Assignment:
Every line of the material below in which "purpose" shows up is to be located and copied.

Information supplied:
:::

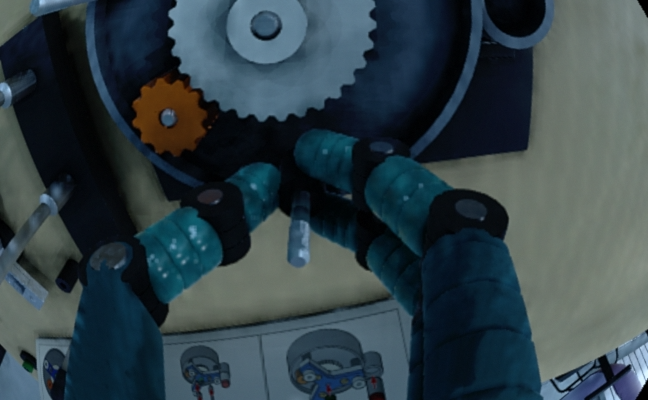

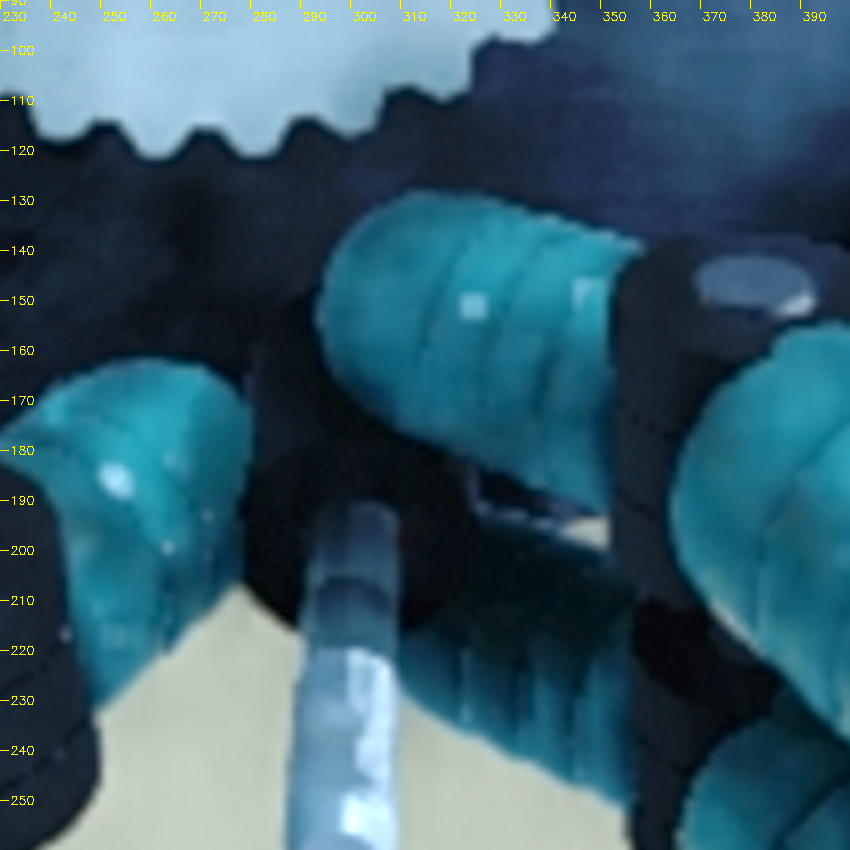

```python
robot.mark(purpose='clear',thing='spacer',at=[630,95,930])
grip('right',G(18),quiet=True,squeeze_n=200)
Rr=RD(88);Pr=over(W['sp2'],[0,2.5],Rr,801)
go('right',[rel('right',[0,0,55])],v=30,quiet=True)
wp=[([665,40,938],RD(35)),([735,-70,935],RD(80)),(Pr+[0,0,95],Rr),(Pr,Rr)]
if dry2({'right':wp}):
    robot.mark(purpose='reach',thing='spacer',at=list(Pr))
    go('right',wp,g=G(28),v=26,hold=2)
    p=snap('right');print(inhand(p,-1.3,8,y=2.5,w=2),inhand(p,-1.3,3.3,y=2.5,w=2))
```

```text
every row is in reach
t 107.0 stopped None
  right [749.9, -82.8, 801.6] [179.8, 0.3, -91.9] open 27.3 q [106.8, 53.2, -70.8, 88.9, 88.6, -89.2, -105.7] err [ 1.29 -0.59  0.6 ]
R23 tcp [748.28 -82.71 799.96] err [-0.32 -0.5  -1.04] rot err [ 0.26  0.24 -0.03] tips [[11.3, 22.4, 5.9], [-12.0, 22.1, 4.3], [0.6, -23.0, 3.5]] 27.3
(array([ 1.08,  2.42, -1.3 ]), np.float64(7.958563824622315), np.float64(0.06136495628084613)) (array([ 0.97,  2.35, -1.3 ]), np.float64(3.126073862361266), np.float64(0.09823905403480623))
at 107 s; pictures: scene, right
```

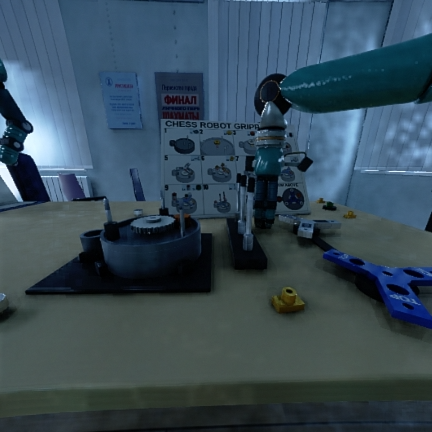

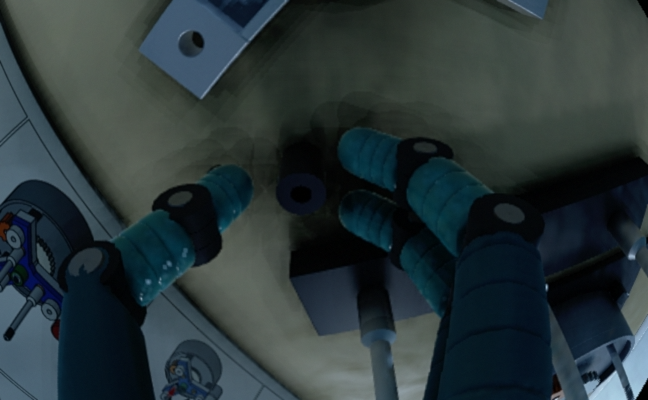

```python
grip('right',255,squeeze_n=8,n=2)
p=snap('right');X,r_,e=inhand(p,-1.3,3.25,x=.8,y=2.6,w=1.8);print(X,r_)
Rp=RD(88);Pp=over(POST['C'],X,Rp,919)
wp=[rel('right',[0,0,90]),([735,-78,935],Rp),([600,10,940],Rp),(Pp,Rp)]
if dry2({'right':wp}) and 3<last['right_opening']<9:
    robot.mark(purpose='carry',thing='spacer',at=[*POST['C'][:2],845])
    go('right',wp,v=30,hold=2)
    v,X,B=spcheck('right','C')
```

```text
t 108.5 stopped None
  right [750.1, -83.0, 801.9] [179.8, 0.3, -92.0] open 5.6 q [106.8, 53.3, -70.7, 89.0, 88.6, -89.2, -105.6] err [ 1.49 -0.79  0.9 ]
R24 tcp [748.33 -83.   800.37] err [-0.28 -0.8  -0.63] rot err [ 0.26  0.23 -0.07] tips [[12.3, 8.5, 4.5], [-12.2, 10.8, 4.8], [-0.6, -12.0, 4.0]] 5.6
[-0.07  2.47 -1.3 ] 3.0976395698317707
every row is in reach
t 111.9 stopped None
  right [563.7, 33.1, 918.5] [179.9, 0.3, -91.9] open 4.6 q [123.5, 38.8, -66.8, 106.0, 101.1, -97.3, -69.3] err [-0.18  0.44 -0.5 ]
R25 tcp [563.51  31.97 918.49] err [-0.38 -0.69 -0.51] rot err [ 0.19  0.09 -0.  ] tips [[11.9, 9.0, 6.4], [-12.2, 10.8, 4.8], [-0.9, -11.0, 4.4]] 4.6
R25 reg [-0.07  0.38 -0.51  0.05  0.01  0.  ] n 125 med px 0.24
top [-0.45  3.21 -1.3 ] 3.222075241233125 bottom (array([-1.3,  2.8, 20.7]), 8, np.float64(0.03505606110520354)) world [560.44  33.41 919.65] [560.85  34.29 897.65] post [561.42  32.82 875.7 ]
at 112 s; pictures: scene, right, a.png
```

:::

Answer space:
robot.mark(purpose='clear',thing='spacer',at=[630,95,930])
    robot.mark(purpose='reach',thing='spacer',at=list(Pr))
    robot.mark(purpose='carry',thing='spacer',at=[*POST['C'][:2],845])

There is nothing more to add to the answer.